У дяди Коли было мало наград: медаль «За отвагу» да Орден красной звезды, которые он надевал редко — только по праздникам. За кого дядя Коля воевал?.. Он декларировал этот тезис следующим образом: искал глазами своих ребятишек и, ткнув в них пальцем, отвечал: «А вот за них! И за Клаву, конечно» (жену).
С кем же дядя Коля воевал за своих жену и детей? Складывалось впечатление, что вовсе не с немцами — а, скорее, со своим же соседом Валерием Валентиновичем, служившим в каких-то особых, вражеских войсках… «Чтобы их немцы не расстреляли?» — спрашивал я его, продолжая разговор про детей. «Немец-то при чём?» — удивлялся дядя Коля моей тупости: «С немцами-то мы воевали!.. Чтоб жиды их тут насмерть не загрызли — за это вот я и воевал!».

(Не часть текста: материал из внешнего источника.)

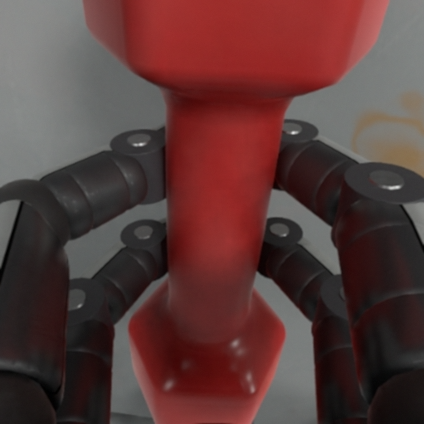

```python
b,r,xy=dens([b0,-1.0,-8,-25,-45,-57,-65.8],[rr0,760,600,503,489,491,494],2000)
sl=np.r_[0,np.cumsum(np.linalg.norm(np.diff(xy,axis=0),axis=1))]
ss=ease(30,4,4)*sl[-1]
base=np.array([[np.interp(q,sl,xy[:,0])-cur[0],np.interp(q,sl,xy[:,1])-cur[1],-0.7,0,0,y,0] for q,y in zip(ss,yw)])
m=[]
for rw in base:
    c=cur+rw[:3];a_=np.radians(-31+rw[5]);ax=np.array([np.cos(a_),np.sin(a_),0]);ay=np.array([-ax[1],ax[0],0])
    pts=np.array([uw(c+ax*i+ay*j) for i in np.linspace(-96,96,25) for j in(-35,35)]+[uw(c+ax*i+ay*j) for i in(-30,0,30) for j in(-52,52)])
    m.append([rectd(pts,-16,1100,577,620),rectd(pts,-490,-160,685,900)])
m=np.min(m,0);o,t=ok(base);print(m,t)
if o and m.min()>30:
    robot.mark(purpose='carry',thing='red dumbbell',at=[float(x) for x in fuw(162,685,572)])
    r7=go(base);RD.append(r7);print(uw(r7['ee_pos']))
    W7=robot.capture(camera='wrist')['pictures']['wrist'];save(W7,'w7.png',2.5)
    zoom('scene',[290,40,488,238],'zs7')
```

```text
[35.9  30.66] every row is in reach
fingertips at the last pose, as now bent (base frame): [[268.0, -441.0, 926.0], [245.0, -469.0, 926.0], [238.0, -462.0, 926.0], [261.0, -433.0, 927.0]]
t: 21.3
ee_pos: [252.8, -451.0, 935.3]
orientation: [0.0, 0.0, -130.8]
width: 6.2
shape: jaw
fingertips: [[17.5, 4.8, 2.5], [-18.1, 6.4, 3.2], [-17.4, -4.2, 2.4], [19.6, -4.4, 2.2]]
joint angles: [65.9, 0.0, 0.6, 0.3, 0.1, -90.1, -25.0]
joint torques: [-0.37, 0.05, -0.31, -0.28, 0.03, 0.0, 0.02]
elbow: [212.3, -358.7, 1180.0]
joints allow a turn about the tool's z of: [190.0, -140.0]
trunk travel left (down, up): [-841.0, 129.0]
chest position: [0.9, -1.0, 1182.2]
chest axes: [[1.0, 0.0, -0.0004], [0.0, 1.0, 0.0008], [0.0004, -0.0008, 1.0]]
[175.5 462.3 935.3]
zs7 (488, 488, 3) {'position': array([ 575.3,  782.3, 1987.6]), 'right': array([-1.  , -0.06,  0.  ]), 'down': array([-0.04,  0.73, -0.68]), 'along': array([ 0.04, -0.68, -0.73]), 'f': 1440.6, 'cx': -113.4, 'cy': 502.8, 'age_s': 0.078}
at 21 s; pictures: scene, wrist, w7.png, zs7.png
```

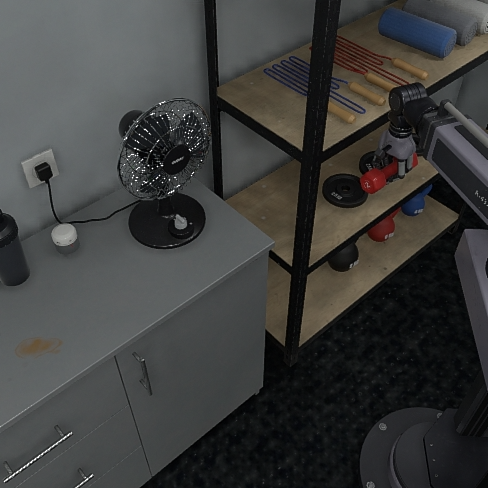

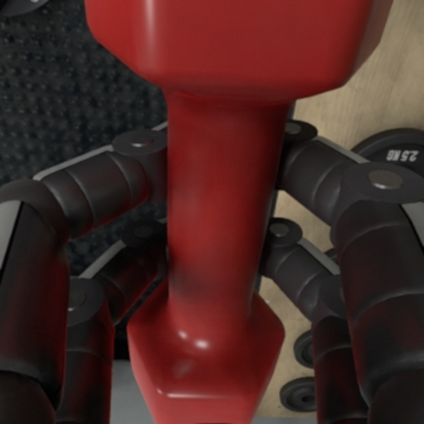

Я ещё в детстве понял, что принадлежу к тому биологическому виду, который, видимо, в силу собственной природы, неимоверно много и целенаправленно врёт. Тем не менее, меня уже в детстве искренне поражали те записные ветераны, которые с удивительной лёгкостью опровергали то, на чём решительно настаивали всего минуту назад. Переход к некой «официальной» роли происходил на глазах — практически мгновенно и абсолютно «на голубом глазу». Эта виртуозная лёгкость лжи в окружающих советских людях меня буквально парализовала… Впрочем, готовность к вере в любую, самую фантастическую, ложь, которую опровергало простое сопоставление пары лежащих на поверхности фактов, удивляла меня в людях ничуть не менее… Когда я в положенный срок поступил в школу, к нам в класс на «уроки патриотизма» ходили совсем другие, чем дядя Коля, ветераны (в том числе и сосед Валерий Валентинович, который «хуже любого гитлера») — с рассказами о массовом героизме и сознательности советских людей в годы защиты «своего социалистического Отечества». И детям нравилось в это верить. А как же не верить, если нравится?.. Зачем же подвергать сомнению то, что, не требуя от нас каких-либо нравственных и интеллектуальных затрат, определённо может польстить нашему самолюбию?
Так до сих пор и живём — в гордом неведении, в упрямом забвении правды — упрямо поддерживая комфортную для нашего самоощущения и выгодную для кого-то ложь, умножая на нашей земле количество слепорождённых.
Но прозревать не хочется — прозревать тяжело. Прозревать — больно. Слепорождённые, впервые увидевшие мир в результате хирургической операции, переживают сильнейший шок — впадают в тяжелейшую депрессию. Оказывается, прозрение настолько невыносимо, что многие из числа прозревших находят смысл дальнейшей жизни в том, чтобы вернуться в своё привычное незрячее состояние — возвратить себе свой обжитой и уютный, свой воображаемый мир.